With superparamagnetic beads, the sample is placed in a magnetic field so that the beads can collect on the side of the tube. This procedure is generally complete in approximately 30 seconds and the remaining (unwanted) liquid is pipetted away. Washes are accomplished by resuspending the beads (off the magnet) with the washing solution and then concentrating the beads back on the tube wall (by placing the tube back on the magnet). The washing is generally repeated several times to ensure adequate removal of contaminants. If the superparamagnetic beads are homogeneous in size and the magnet has been designed properly, the beads will concentrate uniformly on the side of the tube and the washing solution can be easily and completely removed.

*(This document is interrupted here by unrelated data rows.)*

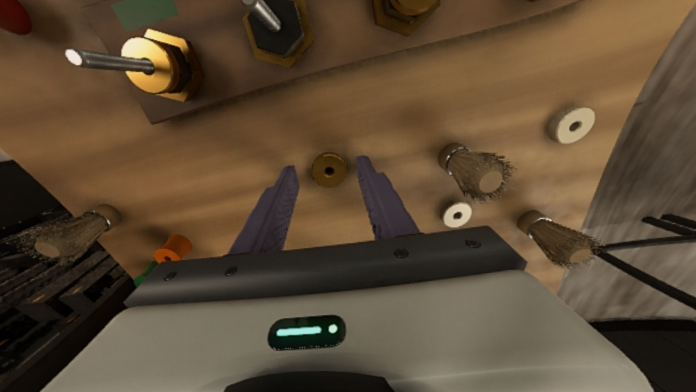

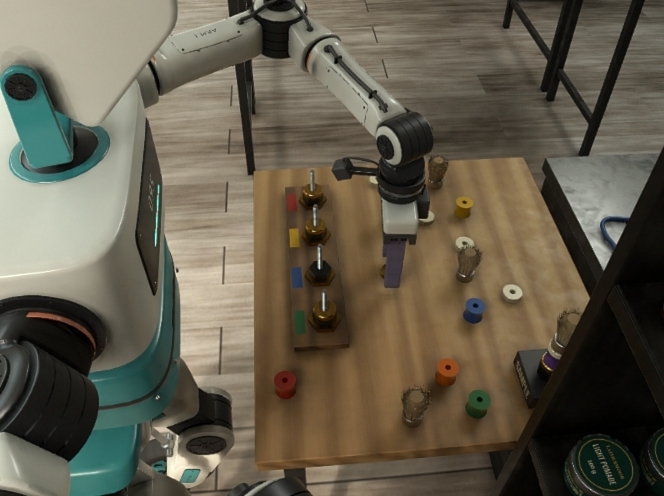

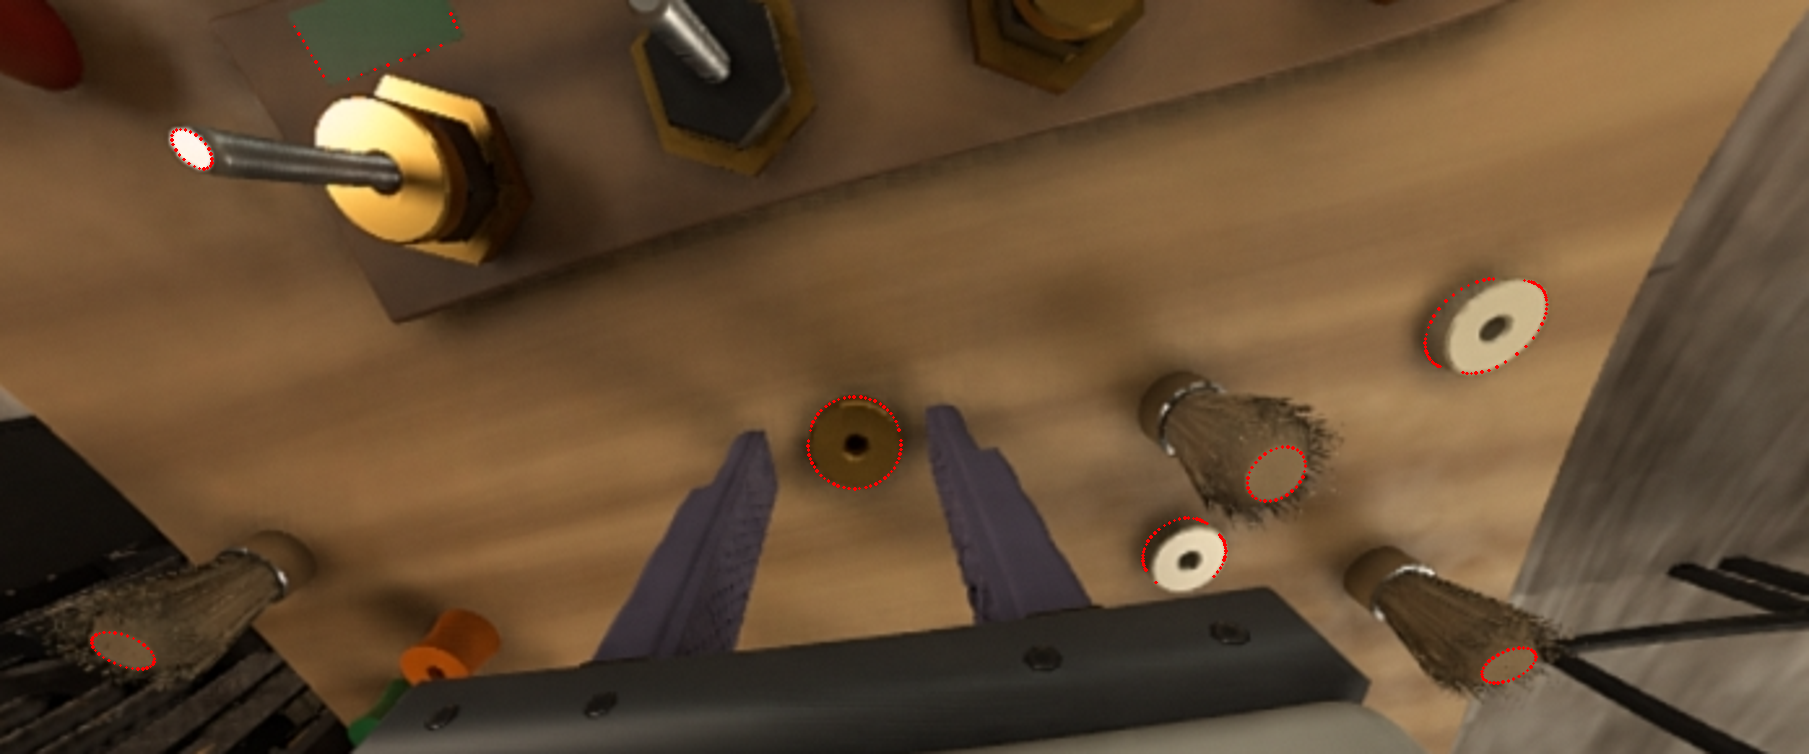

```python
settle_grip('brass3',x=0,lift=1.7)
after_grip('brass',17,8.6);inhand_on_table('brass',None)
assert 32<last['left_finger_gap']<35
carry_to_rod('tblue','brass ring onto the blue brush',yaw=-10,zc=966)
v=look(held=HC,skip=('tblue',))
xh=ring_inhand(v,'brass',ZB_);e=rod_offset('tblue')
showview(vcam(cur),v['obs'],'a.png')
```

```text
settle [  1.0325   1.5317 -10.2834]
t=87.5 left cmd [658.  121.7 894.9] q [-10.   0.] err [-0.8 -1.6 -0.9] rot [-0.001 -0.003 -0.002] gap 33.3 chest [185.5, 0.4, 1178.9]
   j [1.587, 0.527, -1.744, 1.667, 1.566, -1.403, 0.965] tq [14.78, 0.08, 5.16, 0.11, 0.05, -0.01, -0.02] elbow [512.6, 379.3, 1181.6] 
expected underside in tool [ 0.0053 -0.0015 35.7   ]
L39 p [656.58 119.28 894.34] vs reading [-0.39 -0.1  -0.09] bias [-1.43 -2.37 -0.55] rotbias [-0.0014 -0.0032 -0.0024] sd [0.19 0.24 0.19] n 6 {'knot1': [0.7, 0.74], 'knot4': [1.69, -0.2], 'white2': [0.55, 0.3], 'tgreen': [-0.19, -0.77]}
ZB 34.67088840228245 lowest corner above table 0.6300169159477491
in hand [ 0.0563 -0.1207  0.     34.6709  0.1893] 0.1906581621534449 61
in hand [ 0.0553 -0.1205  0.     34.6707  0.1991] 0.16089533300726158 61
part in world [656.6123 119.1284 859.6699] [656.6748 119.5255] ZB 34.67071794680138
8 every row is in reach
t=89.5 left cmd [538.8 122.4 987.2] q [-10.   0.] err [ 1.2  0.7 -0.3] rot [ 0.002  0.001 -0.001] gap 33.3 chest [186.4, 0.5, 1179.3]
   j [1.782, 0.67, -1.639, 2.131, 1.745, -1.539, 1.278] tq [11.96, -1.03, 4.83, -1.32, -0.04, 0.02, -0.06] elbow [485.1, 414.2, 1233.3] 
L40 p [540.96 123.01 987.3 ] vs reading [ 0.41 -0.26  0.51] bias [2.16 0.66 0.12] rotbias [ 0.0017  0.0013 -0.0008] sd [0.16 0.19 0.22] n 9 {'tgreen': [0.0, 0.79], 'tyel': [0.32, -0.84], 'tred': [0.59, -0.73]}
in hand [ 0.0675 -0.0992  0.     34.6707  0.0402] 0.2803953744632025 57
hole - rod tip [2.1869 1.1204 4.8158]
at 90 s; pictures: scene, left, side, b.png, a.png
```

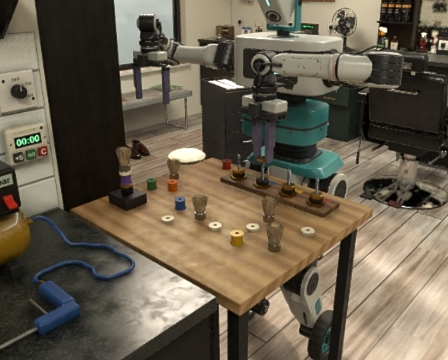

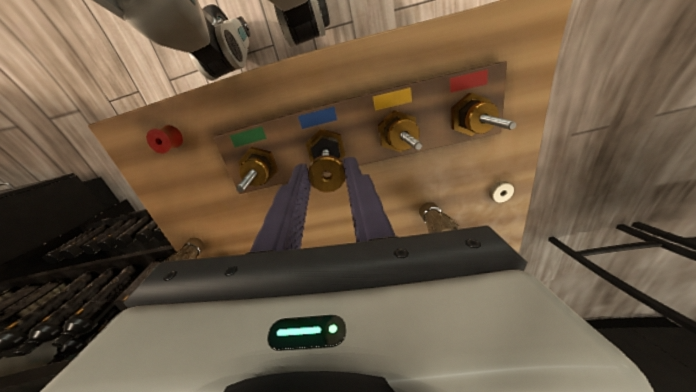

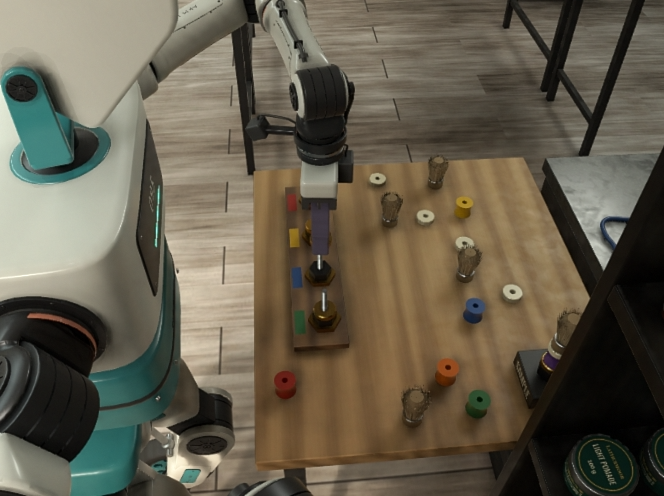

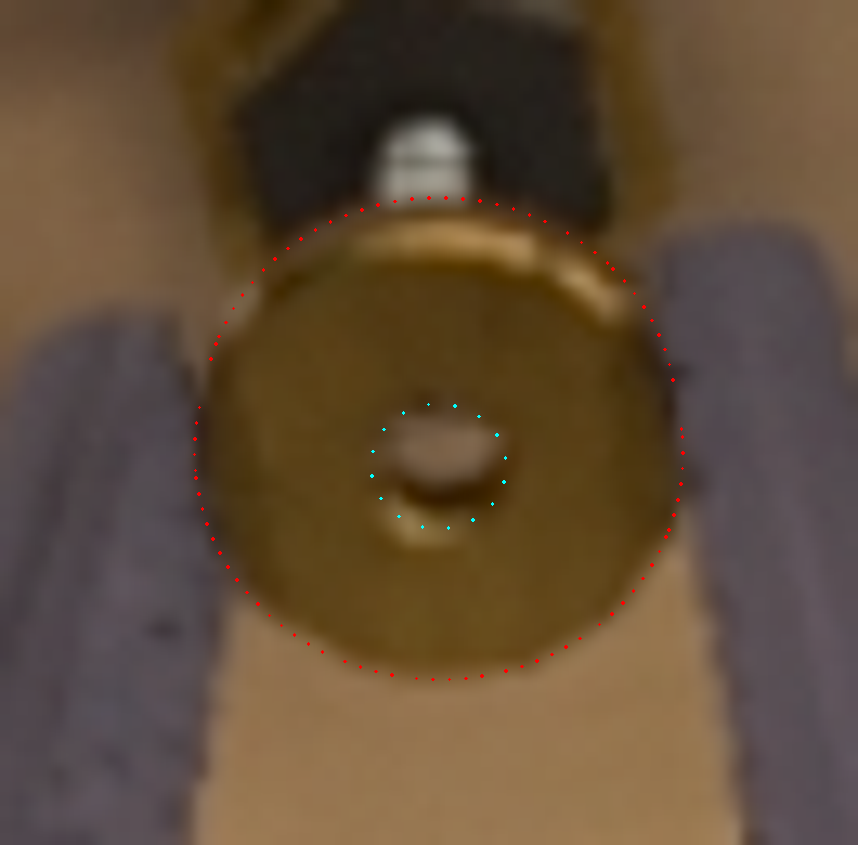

When working with agarose beads the beads must be pelleted out of the sample by briefly spinning in a centrifuge with forces between 600-3,000 x g (times the standard gravitational force). This step may be performed in a standard microcentrifuge tube, but for faster separations, greater consitency and higher recoveries, the process is often peformed in small spin columns with a pore size that aloows liquid, but not agarose beads to pass through. After centrifugation, the agarose beads will form a very loose fluffy pellet at the bottom of the tube. The supernatant containing contaminants can be carefully removed so as not to disturb the beads. The wash buffer can then be added to the beads and after mixing, the beads are then pelleted out of the wash solution by re-centrifuging the sample.
Following the initial capture of a protein or protein complex with either bead type, the solid support is washed several times to remove any proteins not specifically and tightly bound to the support through the antibody. After washing, the precipitated protein(s) are eluted and analyzed using gel electrophoresis, mass spectrometry, western blotting, or any number of other methods for identifying constituents in the complex. Thus, co-immunoprecipitation is a standard method to assess protein-protein interactions.
Protocol times for immunoprecipitation vary greatly due to a variety of factors, with protocol times increasing with the number of washes necessary or with the slower reaction kinetics of porous agarose beads. The vast majority of immunoprecipitations are performed using agarose beads. The use of magnetic beads for immunoprecipitaion is a much newer approach that is only recently gaining in popularity.